Al Oso sin nombre, lo cantaron mil poetas. Pero, sobre todo, lo cantó Camín: Alfonso Camín; “Aquí va Camín de Roces”. Camín, cantó al Oso en hermosos versos, cuando corría el agosto de 1.930. Aquel Oso de Camín, según él, “precursor de Lenine y Trostky”, era más que un oso pardo de Pajares, representaba al pueblo español de Agosto de 1.930; al pueblo que, sin saberlo, tan sólo estaba a ocho meses de extraer, con su poderosa zarpa, la rica miel republicana de las urnas...

Así lo había entendido, también, ochenta años antes, otro poeta político, también genial, también libre, D. Nicolás Estévanez Murphy, el liberal canario. D. Nicolás, oficial en el regimiento de Cangas de Onís, cuenta en sus Memorias, que acudía con sus compañeros, todo ellos jóvenes oficiales, “al sitio mismo en que Favila murió, y allí nos descubríamos respetuosamente en honor del oso regicida”.

Representaban en tan solemne ceremonia al pueblo español de 1.857, con su gesto apostaban respetuosamente por la soberanía nacional, en Cangas de Onís, -otro título para reivindicar su capitalidad-, mientras que en Madrid, reinaba Dª. Isabel II, y gobernaba: unos días el duque de Valencia; otros, el marqués de Nervión... Y de extras del pueblo, hacían Estévanez y Pi... Sixto Cámara y Prim.

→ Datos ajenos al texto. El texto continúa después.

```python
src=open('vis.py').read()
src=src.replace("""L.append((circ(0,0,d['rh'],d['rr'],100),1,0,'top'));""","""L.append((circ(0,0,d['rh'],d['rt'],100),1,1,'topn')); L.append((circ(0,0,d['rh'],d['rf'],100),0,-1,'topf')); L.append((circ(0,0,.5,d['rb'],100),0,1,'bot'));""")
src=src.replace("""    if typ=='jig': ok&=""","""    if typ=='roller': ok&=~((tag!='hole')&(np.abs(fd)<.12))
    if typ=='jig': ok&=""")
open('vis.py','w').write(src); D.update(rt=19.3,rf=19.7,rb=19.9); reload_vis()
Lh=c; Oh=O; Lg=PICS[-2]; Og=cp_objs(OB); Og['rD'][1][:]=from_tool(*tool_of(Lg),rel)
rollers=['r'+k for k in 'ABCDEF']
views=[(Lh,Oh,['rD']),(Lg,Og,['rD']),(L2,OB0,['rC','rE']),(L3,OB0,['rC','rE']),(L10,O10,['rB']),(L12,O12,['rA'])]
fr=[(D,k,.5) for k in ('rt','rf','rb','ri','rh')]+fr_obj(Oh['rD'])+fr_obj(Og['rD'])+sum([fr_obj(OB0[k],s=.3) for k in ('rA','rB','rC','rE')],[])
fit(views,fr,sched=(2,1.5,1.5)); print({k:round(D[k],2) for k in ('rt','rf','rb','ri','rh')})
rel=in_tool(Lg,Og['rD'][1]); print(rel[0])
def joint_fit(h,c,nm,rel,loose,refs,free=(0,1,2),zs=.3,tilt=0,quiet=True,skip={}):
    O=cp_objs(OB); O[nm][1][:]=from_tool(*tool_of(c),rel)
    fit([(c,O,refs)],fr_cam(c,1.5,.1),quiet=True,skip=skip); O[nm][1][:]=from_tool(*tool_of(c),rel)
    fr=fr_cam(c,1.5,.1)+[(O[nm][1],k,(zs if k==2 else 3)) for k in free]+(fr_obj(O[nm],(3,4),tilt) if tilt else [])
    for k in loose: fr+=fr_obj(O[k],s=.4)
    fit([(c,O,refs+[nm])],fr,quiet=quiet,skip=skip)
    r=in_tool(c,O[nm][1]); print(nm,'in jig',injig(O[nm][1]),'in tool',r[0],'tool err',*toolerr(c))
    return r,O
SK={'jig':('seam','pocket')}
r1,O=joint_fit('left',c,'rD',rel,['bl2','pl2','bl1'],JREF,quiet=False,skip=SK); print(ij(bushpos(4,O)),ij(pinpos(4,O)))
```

Hoy, entre melindres, deshechos y anchoas, entre presidentes autónomos, mirones, barones y sesudos exministros canónicos, bailan las dos osas y el oso cántabro, las giraldillas del turista. En el “Tablao”, sesión “de 20:30 a cierre”, gran éxito de Paca, Tola y el Furaco... Gran éxito, para el espectáculo “Transición”, para repoblar las Españas de libertad en cautiverio...

Pero en Llueves, en la cueva que con una cruz señaló el señor duque de Montpensier, el de la corona francesa, aún pervive, y se celebra, cada tercer sábado de mayo, el recuerdo del Oso fiero, del Oso Pardo que con solas sus garras mató al Rey Favila. Ni conoció la servidumbre, ni bailó la giraldilla, ni degustó la anchoa cántabra... El Oso de la cruz de Llueves, Rugió, Repobló y Redimió él solo, al pueblo.

Todavía, con el Camín de 1.930, hay quien quiere contestar, si alguien le preguntara por su nombre y su pila, con aquel orgulloso y rotundo “¡Soy hermano mellizo del Oso que en el monte mató al rey Favila!”.

Tercer Sábado de Mayo, en Llueves, sobre Cangas de Onís, la capital del Reino Astur, donde Favila, desnudo, “sin corona, fajines, ni toisones”, devolvió al pueblo su vida... 5º Aniversario… de la Redención sin ira.